A questão do Estado de direito tornou-se central na União Europeia na última década, com a Hungria e a Polónia no centro das atenções e muitos preocupados com os padrões democráticos destes países: Bruxelas diz que Budapeste e Varsóvia estão a violar os valores europeus. Mas a Comissão Europeia decidiu alargar o horizonte e avaliar a situação da democracia e da corrupção nos 27 estados membros, um por um.

Sándor Zsíros, Euronews:

A nosssa convidada é Věra Jourová, vice-presidente da Comissão Europeia para os valores e transparência. Acaba de apresentar o primeiro relatório da Comissão Europeia sobre o Estado de Direito. Mas quão saudável é a democracia europeia?

Věra Jourová, vice-presidente da Comissão Europeia para os valores e a transparência:

Este é um momento importante. Por que razão apresentámos o relatório? Não é um relatório qualquer, não é uma coisa trivial. Porque precisávamos de fazer uma boa avaliação da situação em todos os Estados membros. Estamos a analisar a situação na esfera judicial, especialmente sobre a independência do poder judicial e o equilíbrio dos poderes entre os diferentes ramos. Estamos também a analisar, com um olhar fresco, o que os Estados membros fazem contra a corrupção. E a analisar também a situação dos meios de comunicação social, porque os meios de comunicação social não são apenas atores económicos, têm também um papel muito crucial na proteção da liberdade de expressão e da democracia.

Os meios de comunicação social têm um papel fulcral na defesa da liberdade e da democracia.

Věra Jourová

Vice-Presidente da Comissão Europeia

Quais são as principais conclusões do relatório? Onde vê mais problemas relacionados com a liberdade dos meios de comunicação social, com o sistema judicial e com a corrupção?

Os principais problemas, fazendo uma avaliação geral, estão no mundo judicial. Há tendência para impor mais pressão política sobre o sistema, sobre os juízes, especialmente do lado do poder executivo, ou seja, dos governos. Precisamos de ter a certeza absoluta de que em cada país temos juízes independentes que decidem com base na lei e não com base em quem é que deve ser combatido e como. É um princípio muito claro que temos: Igualdade perante a lei, que tem de ser garantida pelos juízes. A politização do poder judicial, bem como as pressões políticas e económicas sobre os meios de comunicação social a que assistimos em muitos países são tendências que estão a piorar. Temos dados muito precisos, recolhidos nos últimos dois anos. Os meios de comunicação desempenham também um papel muito importante, como disse, na defesa da democracia e da verdade. Os jornalistas profissionais que sentem um elevado nível de responsabilidade são, evidentemente, aqueles que devem fornecer informações objetivas aos cidadãos.

Porque queremos que os cidadãos estejam bem informados ao fazer julgamentos e ao tomar decisões, nomeadamente quando votam. Quanto à luta anticorrupção, precisamos de fazer mais em alguns Estados membros. Existem mecanismos suficientes, que funcionam bem para combater a corrupção. Mas em alguns estados não vemos isso a funcionar. O que se reflete naquilo que ouvimos da parte de cidadãos e empresas - que em alguns países, as pessoas simplesmente não confiam nas instituições para lutar contra a corrupção. E penso que é nesse fator que temos de nos focar mais.

Olivier Matthys/Copyright 2020 The Associated Press. All rights reserved.Věra JourováOlivier Matthys/Copyright 2020 The Associated Press. All rights reserved.

Dois países estão sob o processo do Artigo 7: Hungria e Polónia. Acha que ainda são boas democracias em funcionamento?

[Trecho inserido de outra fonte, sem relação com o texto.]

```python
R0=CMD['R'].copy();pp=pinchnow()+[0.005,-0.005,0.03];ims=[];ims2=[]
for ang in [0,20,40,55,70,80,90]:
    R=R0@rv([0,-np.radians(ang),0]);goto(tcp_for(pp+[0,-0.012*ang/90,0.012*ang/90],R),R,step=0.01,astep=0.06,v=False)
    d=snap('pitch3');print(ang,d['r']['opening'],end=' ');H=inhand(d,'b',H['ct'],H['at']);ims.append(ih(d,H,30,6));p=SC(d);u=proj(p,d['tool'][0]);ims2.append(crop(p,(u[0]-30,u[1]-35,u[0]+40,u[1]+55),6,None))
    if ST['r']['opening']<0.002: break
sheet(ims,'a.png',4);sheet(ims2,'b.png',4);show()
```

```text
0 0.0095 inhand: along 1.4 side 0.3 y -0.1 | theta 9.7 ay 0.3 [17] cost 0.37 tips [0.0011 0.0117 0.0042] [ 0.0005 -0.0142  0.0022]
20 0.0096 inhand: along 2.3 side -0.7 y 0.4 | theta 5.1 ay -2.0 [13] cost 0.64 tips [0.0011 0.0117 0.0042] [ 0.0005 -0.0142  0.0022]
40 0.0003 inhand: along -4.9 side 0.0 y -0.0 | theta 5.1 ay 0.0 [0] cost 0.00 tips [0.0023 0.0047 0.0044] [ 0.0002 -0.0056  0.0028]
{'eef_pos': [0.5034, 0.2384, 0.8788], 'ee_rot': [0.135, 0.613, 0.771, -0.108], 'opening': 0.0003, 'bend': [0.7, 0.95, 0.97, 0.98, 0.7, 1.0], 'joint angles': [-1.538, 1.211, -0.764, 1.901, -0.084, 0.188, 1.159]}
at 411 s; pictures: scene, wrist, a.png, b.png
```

Abordámos muito bem os problemas e expressámos as nossas preocupações nos diferentes documentos e análises relativos à Polónia e Hungria. Temos o processo do Artigo 7 já desencadeado para ambos os países. Nunca acreditei que este artigo fosse alguma vez utilizado e temo-lo aqui. Por isso, é importante que este processo esteja em curso. Quando vemos casos concretos de violação da legislação da UE, abordamo-los através de processos por infração. E o relatório de hoje é complementar às medidas e instrumentos que acabei de mencionar. Porque o que ouvimos da Polónia e da Hungria é que nos concentremos também em outros países. Por isso, estamos também a concentrar-nos nos outros. Penso que este é um momento muito importante, quando vemos a situação nos Estados-membros descrita com base em critérios objetivos. Tentámos, honestamente, ser objetivos na avaliação. O método que utilizámos foi muito transparente e inclusivo. Houve cooperação do lado dos Estados-membros.

Vê a vontade destes países de cooperar e de mudar relativamente a estes pontos sobre os quais escreve no relatório?

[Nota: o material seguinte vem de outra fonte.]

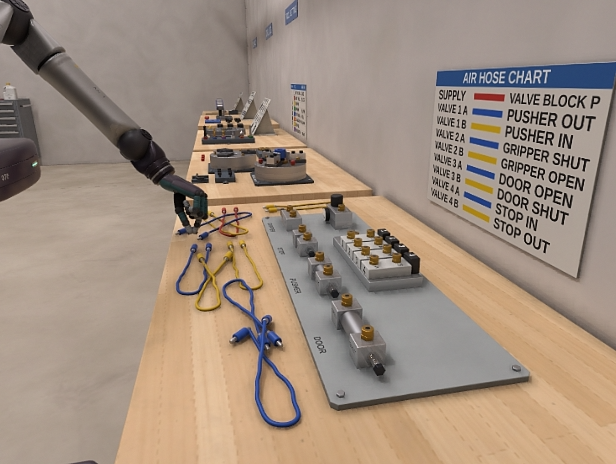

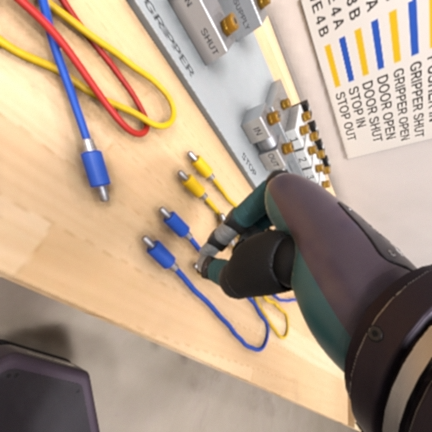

Vimos vontade de cooperação de todos os Estados membros. Foi um exercício muito exigente. Os nossos colegas estavam a avaliar os relatórios e as conclusões das discussões com, penso eu, 300 organismos diferentes, de todos os Estados membros. Portanto, a vontade estava lá. Penso que ao fazer este trabalho, ao introduzir esta ferramenta preventiva que é o relatório apresentado hoje, estamos a dar mais ênfase ou mais impulso à razão pela qual é importante proteger e defender ativamente o Estado de direito nos Estados-membros e que deve ser um interesse comum. Não pode ser apenas para a Comissão Europeia. Não podemos estar sozinhos nisto. Por isso, devo dizer que fiquei agradavelmente surpreendida com o nível e qualidade da cooperação. Esta é a primeira edição que apresentamos hoje. Serão relatórios anuais, pelo que no próximo ano veremos as tendências. O que vamos fazer com as novas conclusões? Em muitos casos, abrir-se-á a porta ao diálogo com os respetivos Estados-membros.

Não se trata apenas da Polónia e da Hungria: O relatório também destaca os desafios que existem nos sistemas de justiça da Bulgária, Roménia, Croácia e Eslováquia. Na Bulgária e Malta, os meios de comunicação social estão ligados às forças políticas, enquanto em Espanha, Eslovénia, Bulgária e Croácia os jornalistas são frequentemente ameaçados ou atacados.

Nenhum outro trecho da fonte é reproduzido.